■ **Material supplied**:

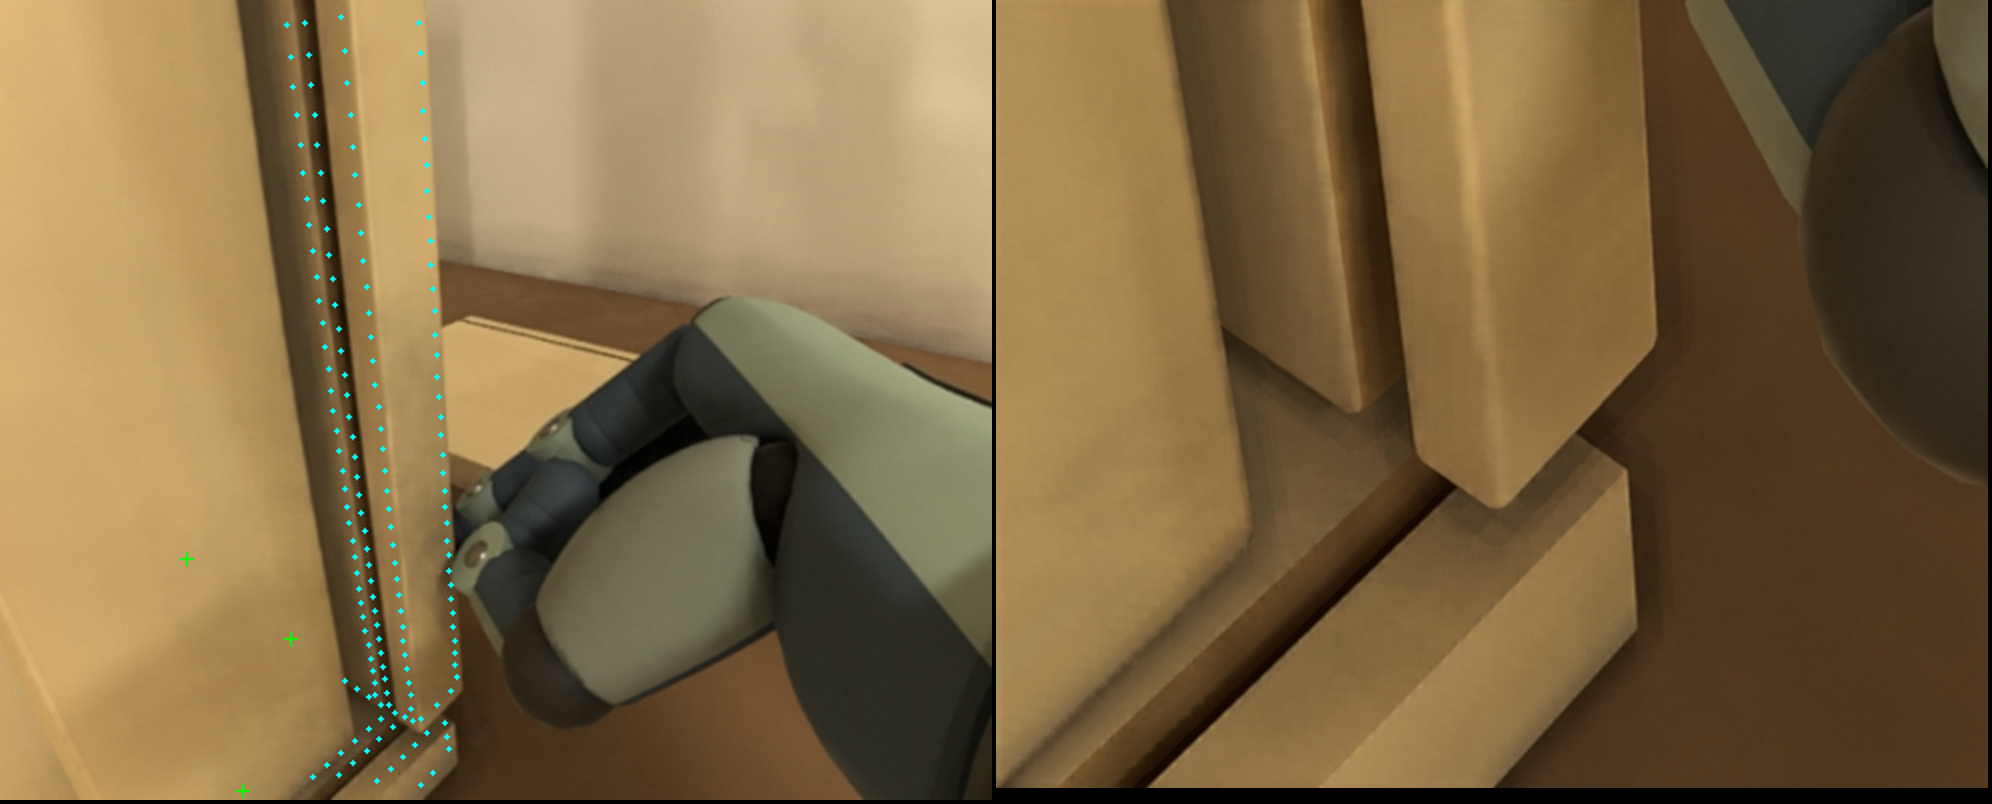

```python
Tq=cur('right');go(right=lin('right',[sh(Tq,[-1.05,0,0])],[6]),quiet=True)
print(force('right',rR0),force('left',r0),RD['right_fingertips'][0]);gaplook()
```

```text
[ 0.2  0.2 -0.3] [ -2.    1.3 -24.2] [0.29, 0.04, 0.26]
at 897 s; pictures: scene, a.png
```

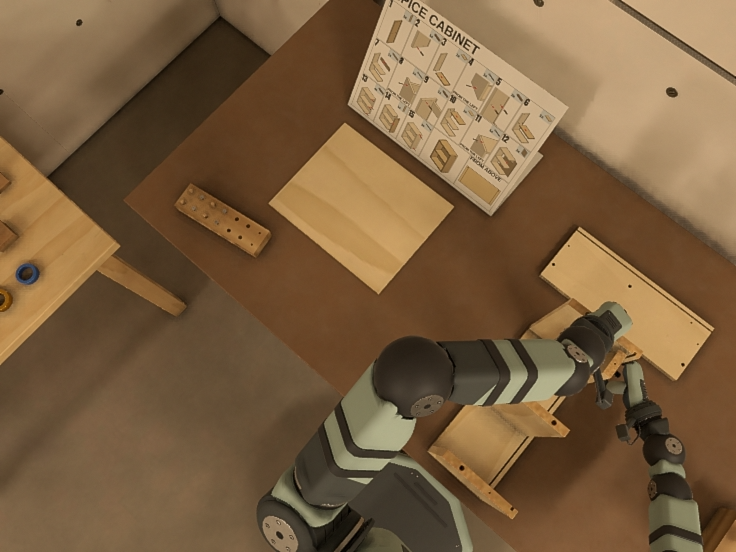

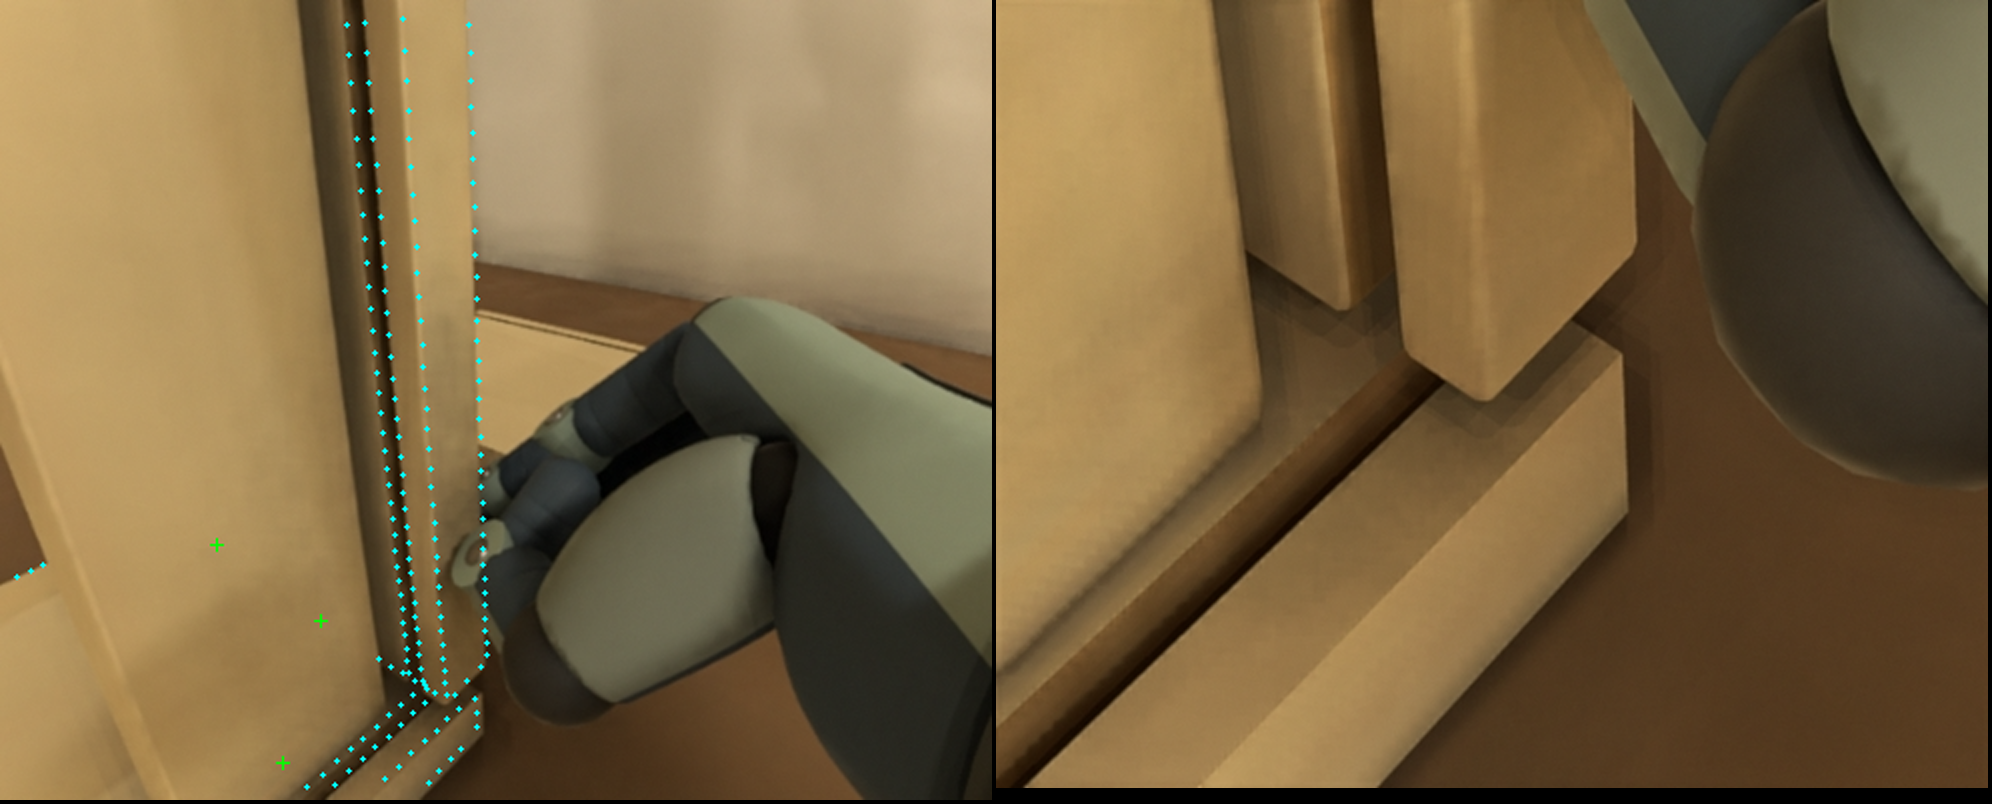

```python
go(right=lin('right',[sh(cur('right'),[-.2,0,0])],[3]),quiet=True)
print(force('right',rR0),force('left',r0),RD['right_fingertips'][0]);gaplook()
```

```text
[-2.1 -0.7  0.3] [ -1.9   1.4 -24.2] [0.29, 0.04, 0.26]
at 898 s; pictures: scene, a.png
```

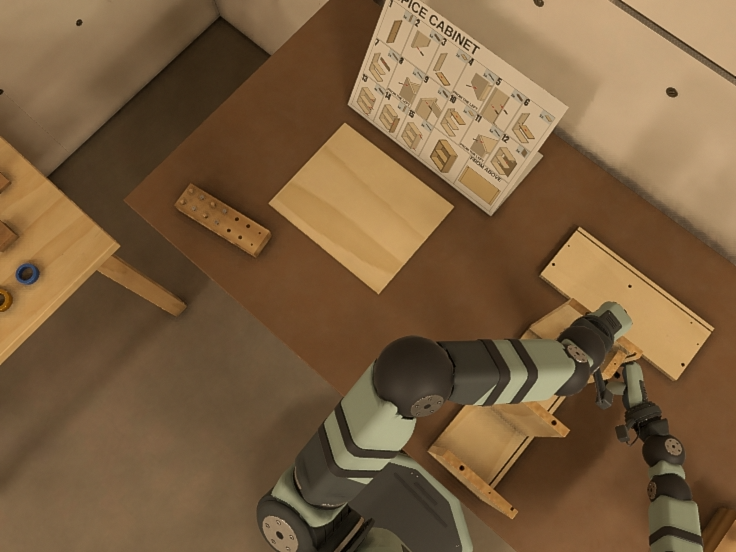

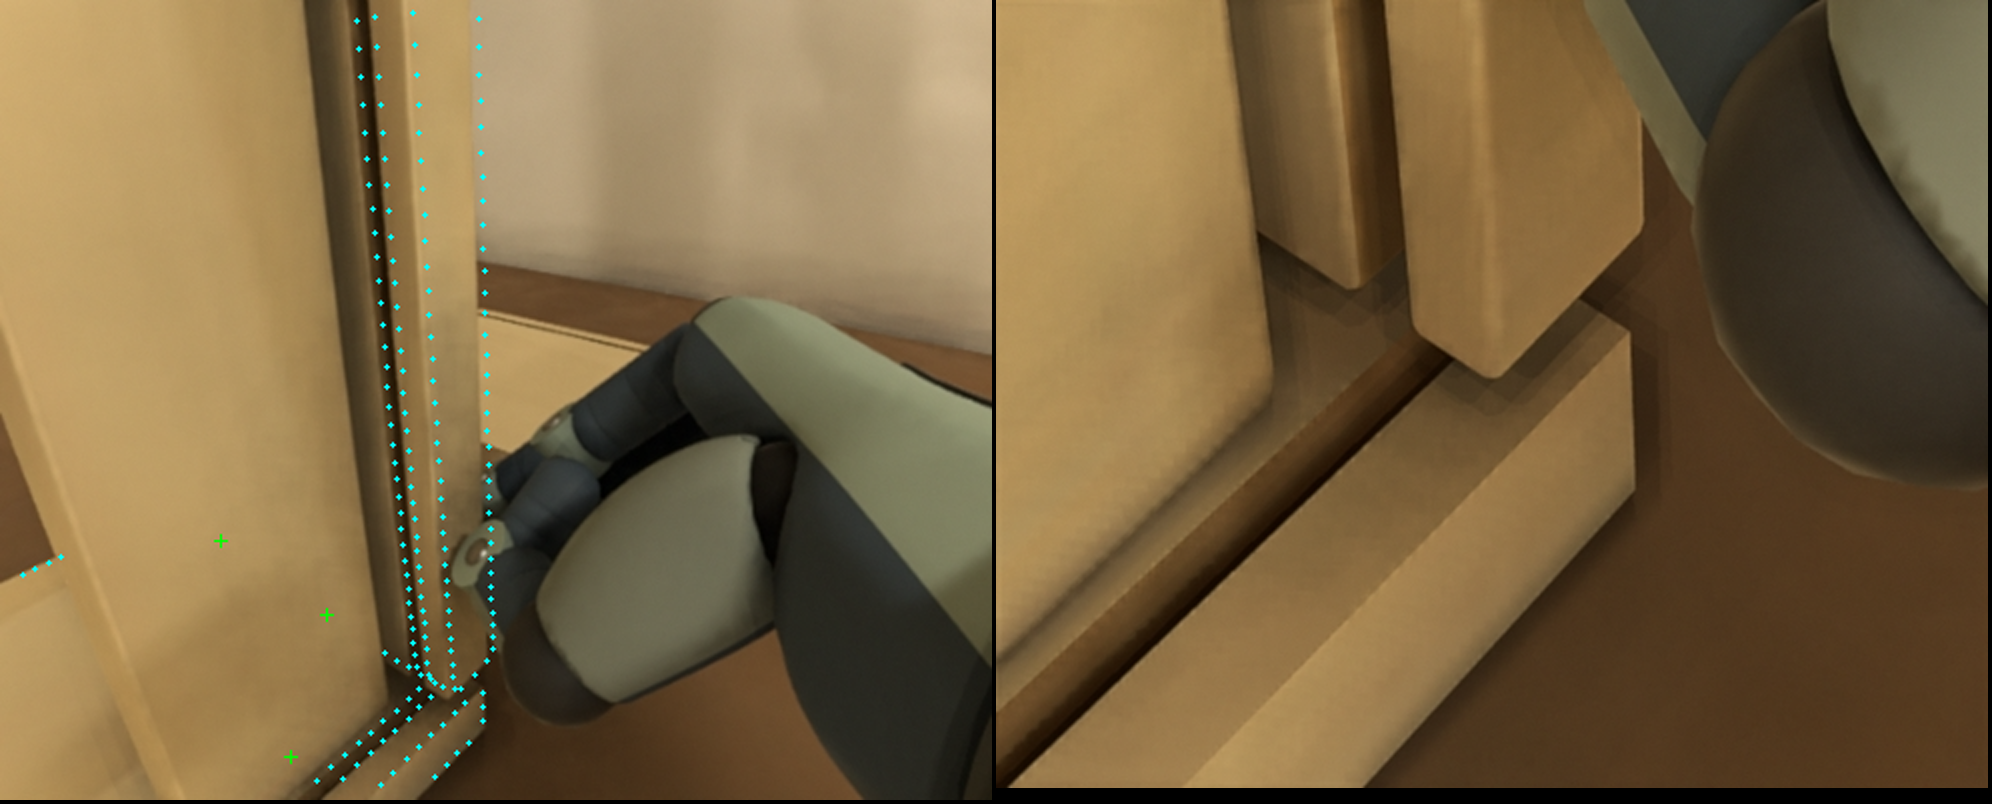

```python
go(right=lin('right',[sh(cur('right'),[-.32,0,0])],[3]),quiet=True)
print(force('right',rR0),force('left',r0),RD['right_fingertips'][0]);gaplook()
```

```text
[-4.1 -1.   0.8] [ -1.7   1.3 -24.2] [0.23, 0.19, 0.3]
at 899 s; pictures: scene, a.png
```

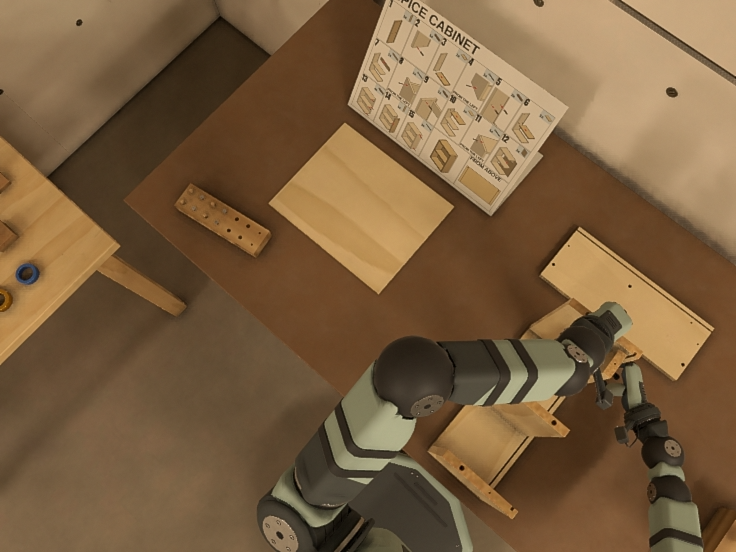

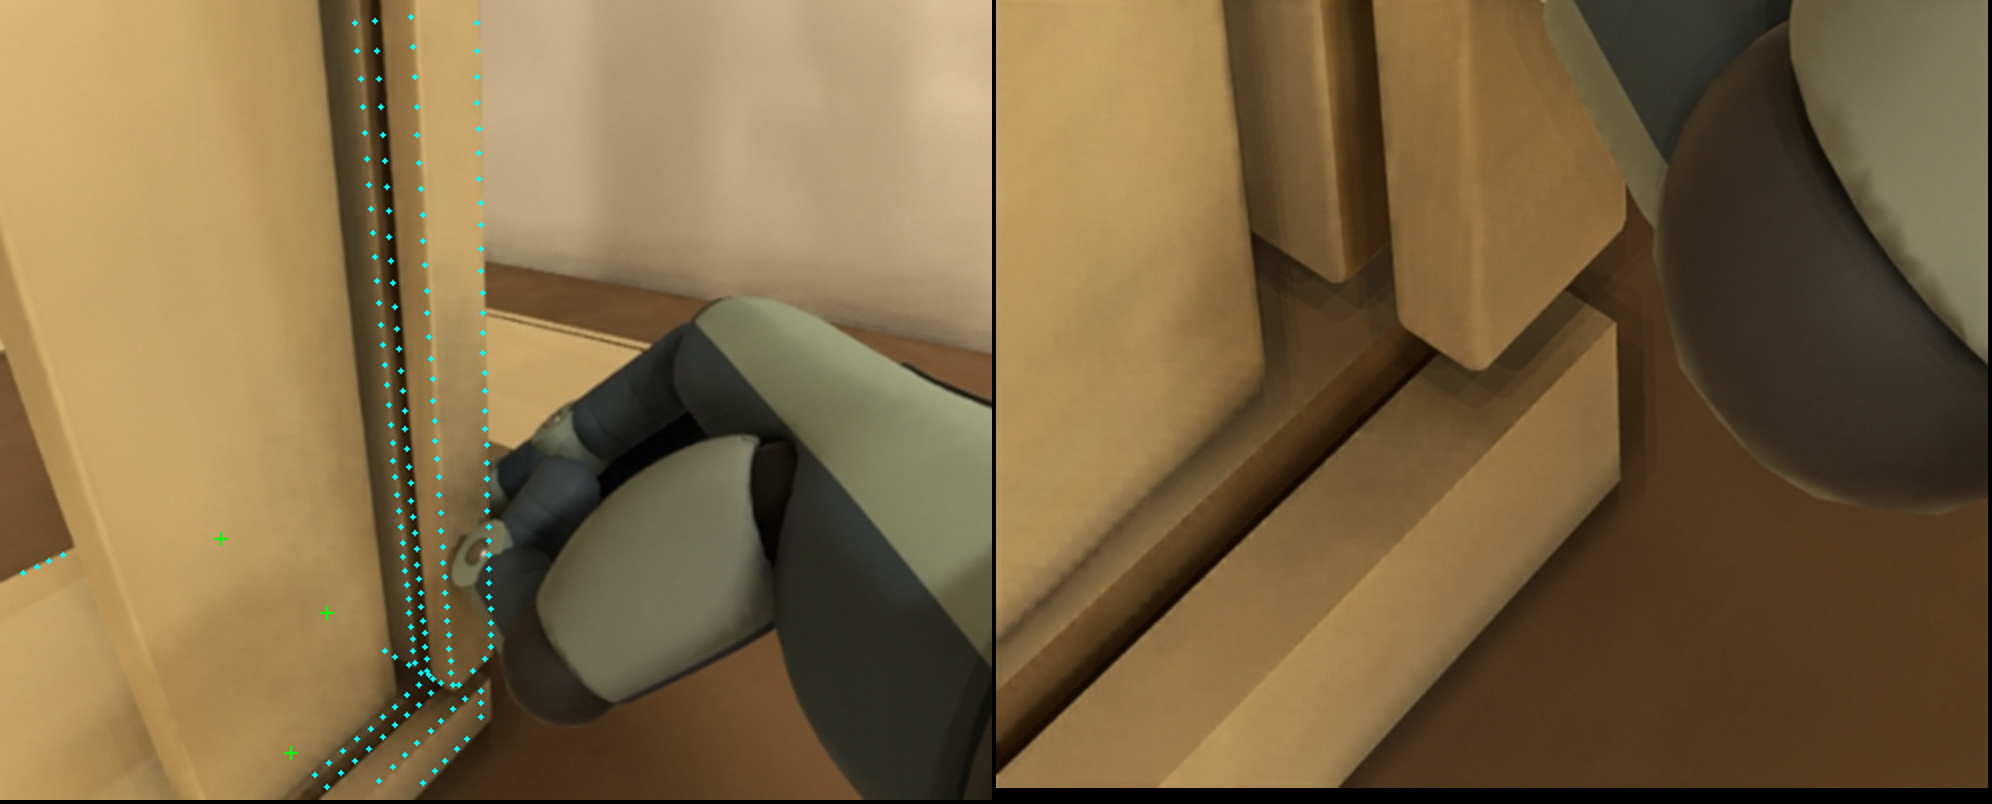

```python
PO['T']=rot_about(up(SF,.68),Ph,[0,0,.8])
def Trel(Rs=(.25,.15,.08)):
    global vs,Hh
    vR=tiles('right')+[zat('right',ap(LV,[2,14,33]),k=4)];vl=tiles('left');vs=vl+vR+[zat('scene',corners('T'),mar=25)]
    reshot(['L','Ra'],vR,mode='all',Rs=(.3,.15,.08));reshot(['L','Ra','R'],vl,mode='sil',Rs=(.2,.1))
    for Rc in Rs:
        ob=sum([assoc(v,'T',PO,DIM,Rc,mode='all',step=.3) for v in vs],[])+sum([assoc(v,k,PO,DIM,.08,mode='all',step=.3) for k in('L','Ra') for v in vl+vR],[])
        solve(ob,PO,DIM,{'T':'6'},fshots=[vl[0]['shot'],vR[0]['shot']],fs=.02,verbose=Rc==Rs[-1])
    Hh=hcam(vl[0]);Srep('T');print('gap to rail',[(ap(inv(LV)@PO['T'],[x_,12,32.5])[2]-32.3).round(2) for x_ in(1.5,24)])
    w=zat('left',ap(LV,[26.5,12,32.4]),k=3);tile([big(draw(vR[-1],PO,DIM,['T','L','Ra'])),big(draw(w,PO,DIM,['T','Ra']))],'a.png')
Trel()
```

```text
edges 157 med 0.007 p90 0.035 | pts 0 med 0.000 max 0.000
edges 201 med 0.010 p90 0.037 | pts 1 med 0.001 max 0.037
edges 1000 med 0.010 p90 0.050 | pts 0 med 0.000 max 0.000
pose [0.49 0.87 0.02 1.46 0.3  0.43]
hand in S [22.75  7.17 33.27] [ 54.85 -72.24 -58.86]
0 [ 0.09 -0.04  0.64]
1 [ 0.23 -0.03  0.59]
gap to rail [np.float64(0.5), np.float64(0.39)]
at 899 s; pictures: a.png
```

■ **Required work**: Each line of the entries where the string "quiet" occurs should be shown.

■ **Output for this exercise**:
Tq=cur('right');go(right=lin('right',[sh(Tq,[-1.05,0,0])],[6]),quiet=True)
go(right=lin('right',[sh(cur('right'),[-.2,0,0])],[3]),quiet=True)
go(right=lin('right',[sh(cur('right'),[-.32,0,0])],[3]),quiet=True)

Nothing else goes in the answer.